旅も終わったばかりだったから、開き直ってゆっくりさせてもらった。あぁ、あのハーレムがないだけで、こんなに心癒されるとは…
その後、5日間、私は城にいた。誰も彼も忙しそうで行動がなかなか起こせなかったのだ。
この5日間、私のもとに訪れたのはミナハさんだけ。他愛のない話をしたりして過ごした。ミナハさんにも騙されたと言えば騙されたのだが、何故かこの人のことを受け入れてしまうのだ。苦労仲間ゆえだろうか。まぁ、ミナハさんの苦労はハーレムだけではなかっただようが。

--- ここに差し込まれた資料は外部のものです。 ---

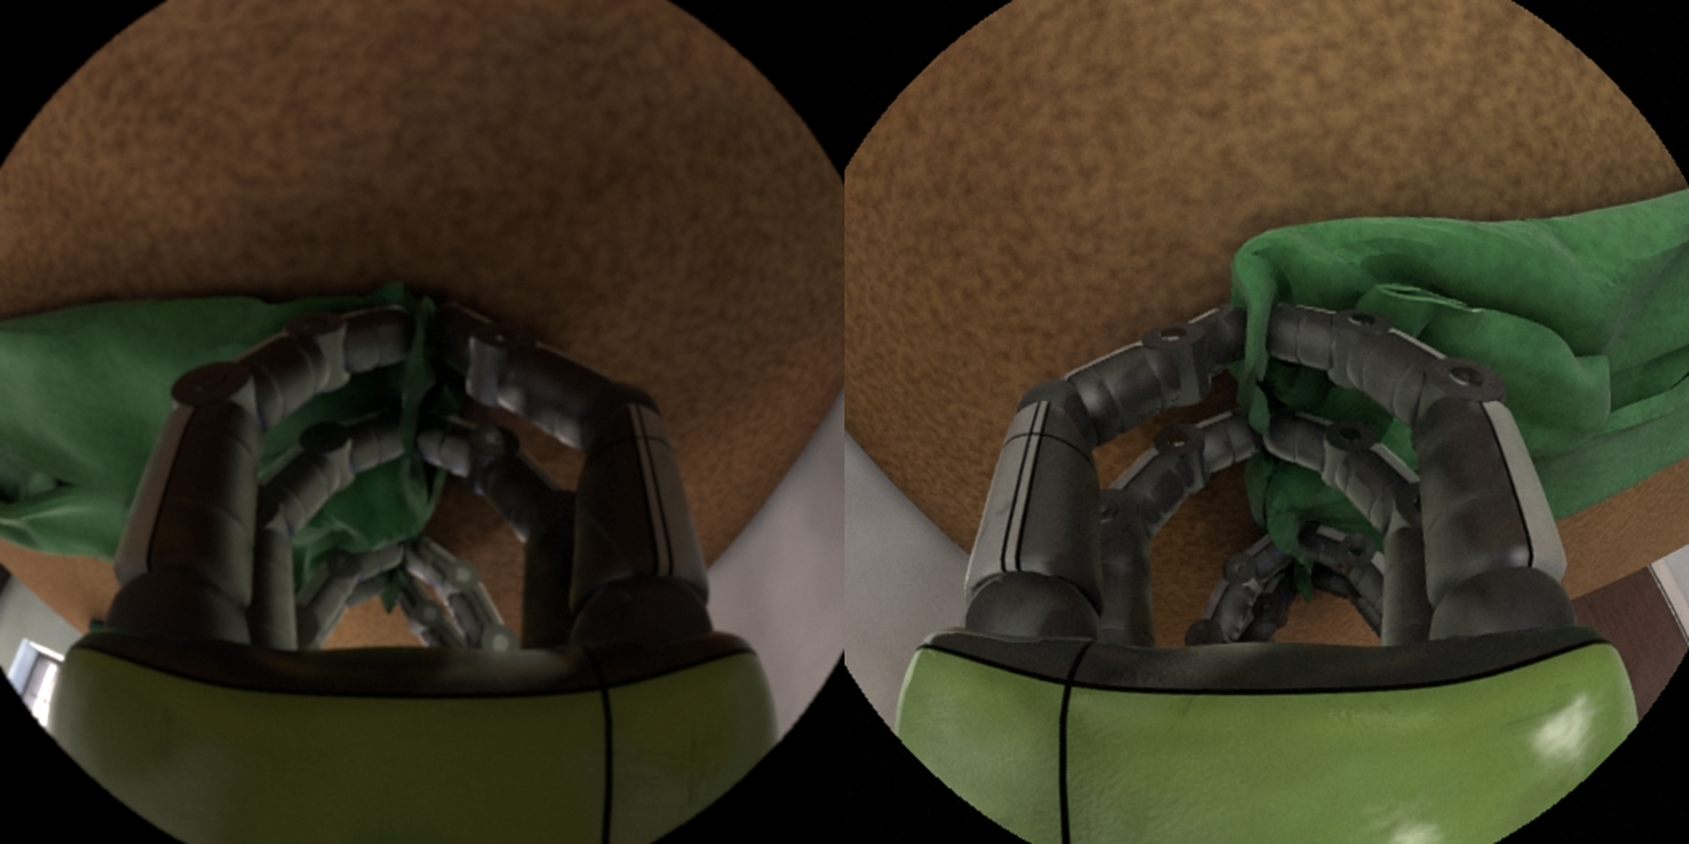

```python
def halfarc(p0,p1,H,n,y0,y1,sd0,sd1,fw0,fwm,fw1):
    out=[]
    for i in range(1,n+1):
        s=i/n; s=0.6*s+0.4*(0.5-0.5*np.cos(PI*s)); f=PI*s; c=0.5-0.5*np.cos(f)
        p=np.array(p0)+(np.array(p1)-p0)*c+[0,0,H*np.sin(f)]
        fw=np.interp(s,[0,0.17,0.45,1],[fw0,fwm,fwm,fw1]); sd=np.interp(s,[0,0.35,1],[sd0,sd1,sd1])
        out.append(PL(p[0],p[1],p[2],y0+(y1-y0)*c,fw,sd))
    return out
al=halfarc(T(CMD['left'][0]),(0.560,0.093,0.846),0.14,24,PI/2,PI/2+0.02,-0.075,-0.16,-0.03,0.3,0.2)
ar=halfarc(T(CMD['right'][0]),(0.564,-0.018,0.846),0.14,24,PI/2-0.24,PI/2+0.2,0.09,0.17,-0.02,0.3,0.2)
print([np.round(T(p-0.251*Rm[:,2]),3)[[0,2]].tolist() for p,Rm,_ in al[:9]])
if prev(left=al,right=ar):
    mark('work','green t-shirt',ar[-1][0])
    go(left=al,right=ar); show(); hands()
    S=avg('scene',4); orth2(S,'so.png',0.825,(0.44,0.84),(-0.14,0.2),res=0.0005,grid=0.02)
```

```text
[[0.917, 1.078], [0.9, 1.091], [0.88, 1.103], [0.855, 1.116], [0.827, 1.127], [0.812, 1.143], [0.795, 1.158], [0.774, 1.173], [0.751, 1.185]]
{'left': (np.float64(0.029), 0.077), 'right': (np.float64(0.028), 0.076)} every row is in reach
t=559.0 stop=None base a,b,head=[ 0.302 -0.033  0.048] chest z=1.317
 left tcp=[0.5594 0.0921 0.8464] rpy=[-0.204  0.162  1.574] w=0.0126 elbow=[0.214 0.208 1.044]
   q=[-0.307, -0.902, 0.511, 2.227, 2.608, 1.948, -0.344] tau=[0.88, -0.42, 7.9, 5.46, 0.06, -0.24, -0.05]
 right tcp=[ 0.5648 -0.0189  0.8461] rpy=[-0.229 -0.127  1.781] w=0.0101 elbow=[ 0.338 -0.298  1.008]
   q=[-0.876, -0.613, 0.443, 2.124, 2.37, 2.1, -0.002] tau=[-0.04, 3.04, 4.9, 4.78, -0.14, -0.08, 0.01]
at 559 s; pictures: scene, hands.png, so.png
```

そういえば、私を呼ぶように手配したのはミナハさんだそうだ。女性で高位の治療師を先のために探してたらしい。丁度いいし、力を見ておこうと思ってたそうだ。試されていたことにはちょっとイラッときたので、一睨みしておいた。
私が、外国に行くのを知っている彼は、
「戸籍は置いていってくれると有難いです。
いつでも帰って来て下さいね。就職先も準備してますよ。
待ってますから」
といい、私の髪にキス落とし、帰っていった。
あの人のことは結局、よくわからない。
6日目。
城が落ち着くのを待ってたら、春が終わってしまう。私は勝手に出ていくことにした。ミナハさんの許可ももらったことだし。
結局、結城くんとは会わなかった。
(あれだけ、期待させるようなこと、言っておいて)
いろいろ言い訳も考えてみたが、この私が5日間も待っていたということは、期待していたのだろう。結城くんの気持ちに。
自分の気持ちをさらけ出してないくせに、よくいうものだ。行動で示してた?気づいたらハーレムが出来てるような人間だ。あれで気づかなくても可笑しくない。
姫さまにでも落ちたのだろうか。
そうだとしたら、やはり私のとこにも報告がくるだろう。アレがそういう意味でないなら、友人として、という意味なら意気揚々と報告するのだろう。
(そんなもの、待っていられない)
門を通り抜けようとすると声をかけられた。
「安い用心棒がいるんだけど、旅のお供にどう?
勇者経験もあるし、腕は保証するよ」
「……腕もなにも、あなたに勝てる人なんているの?」
あぁ、やっぱり私は、この笑みに弱い。
ミナハさんは次期大臣あたりの人です。
勇者は、あの5日間、契約書作ったり、サインさせたり色々奔走してました。ミナハが訪れたことは知りません。